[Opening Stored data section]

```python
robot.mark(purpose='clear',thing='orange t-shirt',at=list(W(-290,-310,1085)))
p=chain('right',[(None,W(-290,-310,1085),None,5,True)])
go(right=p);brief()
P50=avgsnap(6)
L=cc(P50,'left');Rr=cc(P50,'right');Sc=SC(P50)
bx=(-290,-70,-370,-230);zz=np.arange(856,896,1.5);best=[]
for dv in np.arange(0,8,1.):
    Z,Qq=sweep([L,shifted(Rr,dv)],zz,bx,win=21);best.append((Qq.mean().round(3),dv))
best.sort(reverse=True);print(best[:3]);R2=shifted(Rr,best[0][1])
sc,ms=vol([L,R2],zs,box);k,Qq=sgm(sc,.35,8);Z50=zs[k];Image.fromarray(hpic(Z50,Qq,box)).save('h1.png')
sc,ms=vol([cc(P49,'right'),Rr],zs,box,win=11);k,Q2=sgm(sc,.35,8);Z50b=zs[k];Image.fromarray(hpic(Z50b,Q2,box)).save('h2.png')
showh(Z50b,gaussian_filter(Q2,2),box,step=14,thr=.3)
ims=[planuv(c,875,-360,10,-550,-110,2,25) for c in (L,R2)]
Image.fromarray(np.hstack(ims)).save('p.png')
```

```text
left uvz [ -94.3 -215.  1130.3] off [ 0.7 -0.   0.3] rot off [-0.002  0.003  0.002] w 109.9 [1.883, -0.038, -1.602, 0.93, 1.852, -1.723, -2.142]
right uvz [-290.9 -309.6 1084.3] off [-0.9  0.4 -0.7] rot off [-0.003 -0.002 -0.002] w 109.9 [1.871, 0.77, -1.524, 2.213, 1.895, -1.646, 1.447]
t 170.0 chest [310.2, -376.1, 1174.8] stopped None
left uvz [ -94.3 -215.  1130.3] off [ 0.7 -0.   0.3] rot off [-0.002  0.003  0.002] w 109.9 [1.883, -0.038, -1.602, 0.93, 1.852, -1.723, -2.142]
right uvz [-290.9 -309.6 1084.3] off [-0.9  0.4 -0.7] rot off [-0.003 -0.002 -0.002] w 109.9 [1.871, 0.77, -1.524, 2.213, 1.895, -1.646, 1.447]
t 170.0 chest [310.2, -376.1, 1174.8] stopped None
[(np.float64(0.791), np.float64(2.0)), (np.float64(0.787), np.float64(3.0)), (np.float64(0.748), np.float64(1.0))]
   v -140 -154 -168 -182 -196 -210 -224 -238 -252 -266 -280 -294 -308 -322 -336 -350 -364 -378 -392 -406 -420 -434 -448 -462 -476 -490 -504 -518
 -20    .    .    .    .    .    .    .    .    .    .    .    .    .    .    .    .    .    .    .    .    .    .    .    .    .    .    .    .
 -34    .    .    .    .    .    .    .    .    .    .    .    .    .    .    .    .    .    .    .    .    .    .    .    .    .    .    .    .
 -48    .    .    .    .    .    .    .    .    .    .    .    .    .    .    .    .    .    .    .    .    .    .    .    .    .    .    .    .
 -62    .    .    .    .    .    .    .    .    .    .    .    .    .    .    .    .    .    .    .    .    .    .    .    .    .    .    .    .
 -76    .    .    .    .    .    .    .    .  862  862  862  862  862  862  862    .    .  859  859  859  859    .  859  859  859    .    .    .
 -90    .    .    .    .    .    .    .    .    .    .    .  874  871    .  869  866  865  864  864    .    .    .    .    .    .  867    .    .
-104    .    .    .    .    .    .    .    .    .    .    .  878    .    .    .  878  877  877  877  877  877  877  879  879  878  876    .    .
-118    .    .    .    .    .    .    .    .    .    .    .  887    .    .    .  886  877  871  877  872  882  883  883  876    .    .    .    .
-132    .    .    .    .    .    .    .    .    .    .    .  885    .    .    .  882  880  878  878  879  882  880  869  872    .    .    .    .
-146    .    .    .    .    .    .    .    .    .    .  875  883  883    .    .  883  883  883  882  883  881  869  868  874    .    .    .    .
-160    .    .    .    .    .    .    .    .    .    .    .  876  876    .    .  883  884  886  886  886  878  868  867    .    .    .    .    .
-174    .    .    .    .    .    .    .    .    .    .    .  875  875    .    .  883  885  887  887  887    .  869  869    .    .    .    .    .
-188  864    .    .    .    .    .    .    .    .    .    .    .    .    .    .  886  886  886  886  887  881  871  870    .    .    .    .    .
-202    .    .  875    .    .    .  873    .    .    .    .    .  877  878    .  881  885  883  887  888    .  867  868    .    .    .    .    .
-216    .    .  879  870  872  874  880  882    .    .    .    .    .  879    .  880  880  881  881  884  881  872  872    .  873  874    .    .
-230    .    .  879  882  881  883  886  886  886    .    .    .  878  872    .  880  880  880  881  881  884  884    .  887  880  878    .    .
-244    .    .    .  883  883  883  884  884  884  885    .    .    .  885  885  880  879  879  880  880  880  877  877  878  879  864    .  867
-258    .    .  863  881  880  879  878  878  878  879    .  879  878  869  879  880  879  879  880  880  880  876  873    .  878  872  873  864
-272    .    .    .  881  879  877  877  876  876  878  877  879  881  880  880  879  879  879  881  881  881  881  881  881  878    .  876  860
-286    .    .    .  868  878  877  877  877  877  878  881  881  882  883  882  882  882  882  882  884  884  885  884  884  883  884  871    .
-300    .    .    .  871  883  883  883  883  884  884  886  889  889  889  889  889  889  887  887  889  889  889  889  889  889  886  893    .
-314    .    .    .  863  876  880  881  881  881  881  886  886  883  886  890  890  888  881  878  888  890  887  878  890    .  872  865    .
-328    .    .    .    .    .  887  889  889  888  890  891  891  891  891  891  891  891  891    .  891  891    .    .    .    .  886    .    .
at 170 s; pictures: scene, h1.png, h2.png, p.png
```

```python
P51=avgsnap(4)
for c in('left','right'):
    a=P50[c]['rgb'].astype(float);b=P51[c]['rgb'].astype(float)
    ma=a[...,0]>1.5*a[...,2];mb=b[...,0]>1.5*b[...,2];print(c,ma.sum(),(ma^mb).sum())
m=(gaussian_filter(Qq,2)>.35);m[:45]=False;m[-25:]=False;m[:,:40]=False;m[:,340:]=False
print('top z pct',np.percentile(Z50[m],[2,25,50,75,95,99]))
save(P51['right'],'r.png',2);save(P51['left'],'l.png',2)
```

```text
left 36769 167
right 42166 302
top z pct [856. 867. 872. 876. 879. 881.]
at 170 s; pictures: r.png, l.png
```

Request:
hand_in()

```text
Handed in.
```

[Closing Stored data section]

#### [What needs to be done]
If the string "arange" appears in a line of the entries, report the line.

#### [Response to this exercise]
bx=(-290,-70,-370,-230);zz=np.arange(856,896,1.5);best=[]
for dv in np.arange(0,8,1.):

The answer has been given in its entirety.